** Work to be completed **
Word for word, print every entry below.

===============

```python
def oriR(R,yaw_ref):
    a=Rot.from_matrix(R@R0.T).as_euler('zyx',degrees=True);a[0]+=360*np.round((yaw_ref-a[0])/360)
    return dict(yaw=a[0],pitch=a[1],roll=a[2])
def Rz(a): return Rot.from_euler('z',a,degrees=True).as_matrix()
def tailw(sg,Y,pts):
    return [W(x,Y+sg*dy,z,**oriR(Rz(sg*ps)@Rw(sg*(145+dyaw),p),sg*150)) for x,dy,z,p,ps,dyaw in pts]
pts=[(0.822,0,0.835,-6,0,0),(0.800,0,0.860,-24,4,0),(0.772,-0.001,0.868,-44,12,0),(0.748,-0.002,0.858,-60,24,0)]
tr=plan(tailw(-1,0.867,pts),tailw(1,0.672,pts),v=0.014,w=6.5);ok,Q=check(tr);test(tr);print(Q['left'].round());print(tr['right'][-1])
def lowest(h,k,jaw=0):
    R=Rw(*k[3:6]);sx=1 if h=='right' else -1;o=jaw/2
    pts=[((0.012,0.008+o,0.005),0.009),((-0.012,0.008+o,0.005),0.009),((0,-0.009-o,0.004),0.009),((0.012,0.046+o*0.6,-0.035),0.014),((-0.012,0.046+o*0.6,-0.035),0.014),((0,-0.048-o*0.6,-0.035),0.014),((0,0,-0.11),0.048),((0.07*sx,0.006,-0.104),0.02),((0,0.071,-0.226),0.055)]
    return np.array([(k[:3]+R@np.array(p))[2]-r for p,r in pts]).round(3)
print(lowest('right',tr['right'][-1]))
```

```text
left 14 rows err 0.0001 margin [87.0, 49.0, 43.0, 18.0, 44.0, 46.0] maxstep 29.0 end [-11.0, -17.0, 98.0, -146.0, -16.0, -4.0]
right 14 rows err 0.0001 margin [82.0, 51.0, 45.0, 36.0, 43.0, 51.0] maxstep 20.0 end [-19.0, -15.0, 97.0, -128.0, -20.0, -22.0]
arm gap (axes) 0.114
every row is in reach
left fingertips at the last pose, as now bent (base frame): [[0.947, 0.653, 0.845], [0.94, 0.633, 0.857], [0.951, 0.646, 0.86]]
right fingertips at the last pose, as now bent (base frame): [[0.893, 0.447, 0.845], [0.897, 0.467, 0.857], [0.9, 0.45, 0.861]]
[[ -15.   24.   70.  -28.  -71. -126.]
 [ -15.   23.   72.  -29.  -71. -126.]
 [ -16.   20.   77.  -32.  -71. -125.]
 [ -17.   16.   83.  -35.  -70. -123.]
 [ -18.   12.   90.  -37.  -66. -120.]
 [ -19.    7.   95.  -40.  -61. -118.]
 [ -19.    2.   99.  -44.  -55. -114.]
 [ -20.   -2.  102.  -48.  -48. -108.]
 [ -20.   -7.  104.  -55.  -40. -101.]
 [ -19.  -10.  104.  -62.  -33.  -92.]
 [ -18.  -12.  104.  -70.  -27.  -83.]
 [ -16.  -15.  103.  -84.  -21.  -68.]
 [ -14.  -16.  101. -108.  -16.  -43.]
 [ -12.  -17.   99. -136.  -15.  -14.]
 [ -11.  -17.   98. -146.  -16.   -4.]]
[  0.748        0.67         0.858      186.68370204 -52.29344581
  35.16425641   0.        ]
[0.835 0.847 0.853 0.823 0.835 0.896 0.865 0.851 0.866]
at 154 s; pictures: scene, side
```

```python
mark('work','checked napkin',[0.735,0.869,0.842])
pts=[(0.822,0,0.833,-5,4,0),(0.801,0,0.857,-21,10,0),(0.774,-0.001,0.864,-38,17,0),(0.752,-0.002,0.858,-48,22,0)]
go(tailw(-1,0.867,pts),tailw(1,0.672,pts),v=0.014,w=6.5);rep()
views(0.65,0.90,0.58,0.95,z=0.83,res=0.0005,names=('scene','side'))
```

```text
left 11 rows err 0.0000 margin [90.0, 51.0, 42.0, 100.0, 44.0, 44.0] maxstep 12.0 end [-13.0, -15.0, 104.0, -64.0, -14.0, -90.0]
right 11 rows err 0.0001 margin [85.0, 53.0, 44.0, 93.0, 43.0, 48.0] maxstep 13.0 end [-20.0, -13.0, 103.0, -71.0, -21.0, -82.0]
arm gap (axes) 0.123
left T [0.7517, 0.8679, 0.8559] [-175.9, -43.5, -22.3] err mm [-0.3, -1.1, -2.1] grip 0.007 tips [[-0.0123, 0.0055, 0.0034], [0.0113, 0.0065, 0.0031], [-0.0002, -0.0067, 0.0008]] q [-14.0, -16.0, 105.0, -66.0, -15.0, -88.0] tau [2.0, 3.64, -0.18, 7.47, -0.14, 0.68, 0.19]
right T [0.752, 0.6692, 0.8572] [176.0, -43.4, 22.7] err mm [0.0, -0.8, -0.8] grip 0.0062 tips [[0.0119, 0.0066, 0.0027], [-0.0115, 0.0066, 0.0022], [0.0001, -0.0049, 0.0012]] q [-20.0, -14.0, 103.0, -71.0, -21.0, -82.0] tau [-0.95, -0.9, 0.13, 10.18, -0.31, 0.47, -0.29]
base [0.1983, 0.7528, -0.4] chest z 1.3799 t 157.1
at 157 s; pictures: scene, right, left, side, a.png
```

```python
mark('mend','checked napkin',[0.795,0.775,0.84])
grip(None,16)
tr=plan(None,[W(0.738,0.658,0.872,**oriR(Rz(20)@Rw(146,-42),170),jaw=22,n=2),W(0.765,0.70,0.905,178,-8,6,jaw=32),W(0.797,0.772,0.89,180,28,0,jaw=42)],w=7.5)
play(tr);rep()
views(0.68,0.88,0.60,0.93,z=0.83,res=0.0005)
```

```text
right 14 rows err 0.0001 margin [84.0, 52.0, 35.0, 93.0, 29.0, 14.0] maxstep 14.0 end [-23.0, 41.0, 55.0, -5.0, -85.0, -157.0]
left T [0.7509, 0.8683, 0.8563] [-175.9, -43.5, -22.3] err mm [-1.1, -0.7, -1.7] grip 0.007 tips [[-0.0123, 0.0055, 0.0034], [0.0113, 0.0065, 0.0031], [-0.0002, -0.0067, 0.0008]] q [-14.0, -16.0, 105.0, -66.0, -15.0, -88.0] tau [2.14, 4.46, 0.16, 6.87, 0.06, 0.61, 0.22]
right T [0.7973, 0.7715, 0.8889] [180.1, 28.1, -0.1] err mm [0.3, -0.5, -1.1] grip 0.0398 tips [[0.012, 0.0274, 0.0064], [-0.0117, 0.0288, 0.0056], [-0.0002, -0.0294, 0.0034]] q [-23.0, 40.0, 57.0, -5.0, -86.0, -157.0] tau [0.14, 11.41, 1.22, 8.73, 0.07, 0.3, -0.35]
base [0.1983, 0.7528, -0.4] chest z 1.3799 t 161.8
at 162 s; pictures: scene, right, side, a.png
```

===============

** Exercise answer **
```python
def oriR(R,yaw_ref):
    a=Rot.from_matrix(R@R0.T).as_euler('zyx',degrees=True);a[0]+=360*np.round((yaw_ref-a[0])/360)
    return dict(yaw=a[0],pitch=a[1],roll=a[2])
def Rz(a): return Rot.from_euler('z',a,degrees=True).as_matrix()
def tailw(sg,Y,pts):
    return [W(x,Y+sg*dy,z,**oriR(Rz(sg*ps)@Rw(sg*(145+dyaw),p),sg*150)) for x,dy,z,p,ps,dyaw in pts]
pts=[(0.822,0,0.835,-6,0,0),(0.800,0,0.860,-24,4,0),(0.772,-0.001,0.868,-44,12,0),(0.748,-0.002,0.858,-60,24,0)]
tr=plan(tailw(-1,0.867,pts),tailw(1,0.672,pts),v=0.014,w=6.5);ok,Q=check(tr);test(tr);print(Q['left'].round());print(tr['right'][-1])
def lowest(h,k,jaw=0):
    R=Rw(*k[3:6]);sx=1 if h=='right' else -1;o=jaw/2
    pts=[((0.012,0.008+o,0.005),0.009),((-0.012,0.008+o,0.005),0.009),((0,-0.009-o,0.004),0.009),((0.012,0.046+o*0.6,-0.035),0.014),((-0.012,0.046+o*0.6,-0.035),0.014),((0,-0.048-o*0.6,-0.035),0.014),((0,0,-0.11),0.048),((0.07*sx,0.006,-0.104),0.02),((0,0.071,-0.226),0.055)]
    return np.array([(k[:3]+R@np.array(p))[2]-r for p,r in pts]).round(3)
print(lowest('right',tr['right'][-1]))
```

```text
left 14 rows err 0.0001 margin [87.0, 49.0, 43.0, 18.0, 44.0, 46.0] maxstep 29.0 end [-11.0, -17.0, 98.0, -146.0, -16.0, -4.0]
right 14 rows err 0.0001 margin [82.0, 51.0, 45.0, 36.0, 43.0, 51.0] maxstep 20.0 end [-19.0, -15.0, 97.0, -128.0, -20.0, -22.0]
arm gap (axes) 0.114
every row is in reach
left fingertips at the last pose, as now bent (base frame): [[0.947, 0.653, 0.845], [0.94, 0.633, 0.857], [0.951, 0.646, 0.86]]
right fingertips at the last pose, as now bent (base frame): [[0.893, 0.447, 0.845], [0.897, 0.467, 0.857], [0.9, 0.45, 0.861]]
[[ -15.   24.   70.  -28.  -71. -126.]
 [ -15.   23.   72.  -29.  -71. -126.]
 [ -16.   20.   77.  -32.  -71. -125.]
 [ -17.   16.   83.  -35.  -70. -123.]
 [ -18.   12.   90.  -37.  -66. -120.]
 [ -19.    7.   95.  -40.  -61. -118.]
 [ -19.    2.   99.  -44.  -55. -114.]
 [ -20.   -2.  102.  -48.  -48. -108.]
 [ -20.   -7.  104.  -55.  -40. -101.]
 [ -19.  -10.  104.  -62.  -33.  -92.]
 [ -18.  -12.  104.  -70.  -27.  -83.]
 [ -16.  -15.  103.  -84.  -21.  -68.]
 [ -14.  -16.  101. -108.  -16.  -43.]
 [ -12.  -17.   99. -136.  -15.  -14.]
 [ -11.  -17.   98. -146.  -16.   -4.]]
[  0.748        0.67         0.858      186.68370204 -52.29344581
  35.16425641   0.        ]
[0.835 0.847 0.853 0.823 0.835 0.896 0.865 0.851 0.866]
at 154 s; pictures: scene, side
```

```python
mark('work','checked napkin',[0.735,0.869,0.842])
pts=[(0.822,0,0.833,-5,4,0),(0.801,0,0.857,-21,10,0),(0.774,-0.001,0.864,-38,17,0),(0.752,-0.002,0.858,-48,22,0)]
go(tailw(-1,0.867,pts),tailw(1,0.672,pts),v=0.014,w=6.5);rep()
views(0.65,0.90,0.58,0.95,z=0.83,res=0.0005,names=('scene','side'))
```

```text
left 11 rows err 0.0000 margin [90.0, 51.0, 42.0, 100.0, 44.0, 44.0] maxstep 12.0 end [-13.0, -15.0, 104.0, -64.0, -14.0, -90.0]
right 11 rows err 0.0001 margin [85.0, 53.0, 44.0, 93.0, 43.0, 48.0] maxstep 13.0 end [-20.0, -13.0, 103.0, -71.0, -21.0, -82.0]
arm gap (axes) 0.123
left T [0.7517, 0.8679, 0.8559] [-175.9, -43.5, -22.3] err mm [-0.3, -1.1, -2.1] grip 0.007 tips [[-0.0123, 0.0055, 0.0034], [0.0113, 0.0065, 0.0031], [-0.0002, -0.0067, 0.0008]] q [-14.0, -16.0, 105.0, -66.0, -15.0, -88.0] tau [2.0, 3.64, -0.18, 7.47, -0.14, 0.68, 0.19]
right T [0.752, 0.6692, 0.8572] [176.0, -43.4, 22.7] err mm [0.0, -0.8, -0.8] grip 0.0062 tips [[0.0119, 0.0066, 0.0027], [-0.0115, 0.0066, 0.0022], [0.0001, -0.0049, 0.0012]] q [-20.0, -14.0, 103.0, -71.0, -21.0, -82.0] tau [-0.95, -0.9, 0.13, 10.18, -0.31, 0.47, -0.29]
base [0.1983, 0.7528, -0.4] chest z 1.3799 t 157.1
at 157 s; pictures: scene, right, left, side, a.png
```

```python
mark('mend','checked napkin',[0.795,0.775,0.84])
grip(None,16)
tr=plan(None,[W(0.738,0.658,0.872,**oriR(Rz(20)@Rw(146,-42),170),jaw=22,n=2),W(0.765,0.70,0.905,178,-8,6,jaw=32),W(0.797,0.772,0.89,180,28,0,jaw=42)],w=7.5)
play(tr);rep()
views(0.68,0.88,0.60,0.93,z=0.83,res=0.0005)
```

```text
right 14 rows err 0.0001 margin [84.0, 52.0, 35.0, 93.0, 29.0, 14.0] maxstep 14.0 end [-23.0, 41.0, 55.0, -5.0, -85.0, -157.0]
left T [0.7509, 0.8683, 0.8563] [-175.9, -43.5, -22.3] err mm [-1.1, -0.7, -1.7] grip 0.007 tips [[-0.0123, 0.0055, 0.0034], [0.0113, 0.0065, 0.0031], [-0.0002, -0.0067, 0.0008]] q [-14.0, -16.0, 105.0, -66.0, -15.0, -88.0] tau [2.14, 4.46, 0.16, 6.87, 0.06, 0.61, 0.22]
right T [0.7973, 0.7715, 0.8889] [180.1, 28.1, -0.1] err mm [0.3, -0.5, -1.1] grip 0.0398 tips [[0.012, 0.0274, 0.0064], [-0.0117, 0.0288, 0.0056], [-0.0002, -0.0294, 0.0034]] q [-23.0, 40.0, 57.0, -5.0, -86.0, -157.0] tau [0.14, 11.41, 1.22, 8.73, 0.07, 0.3, -0.35]
base [0.1983, 0.7528, -0.4] chest z 1.3799 t 161.8
at 162 s; pictures: scene, right, side, a.png
```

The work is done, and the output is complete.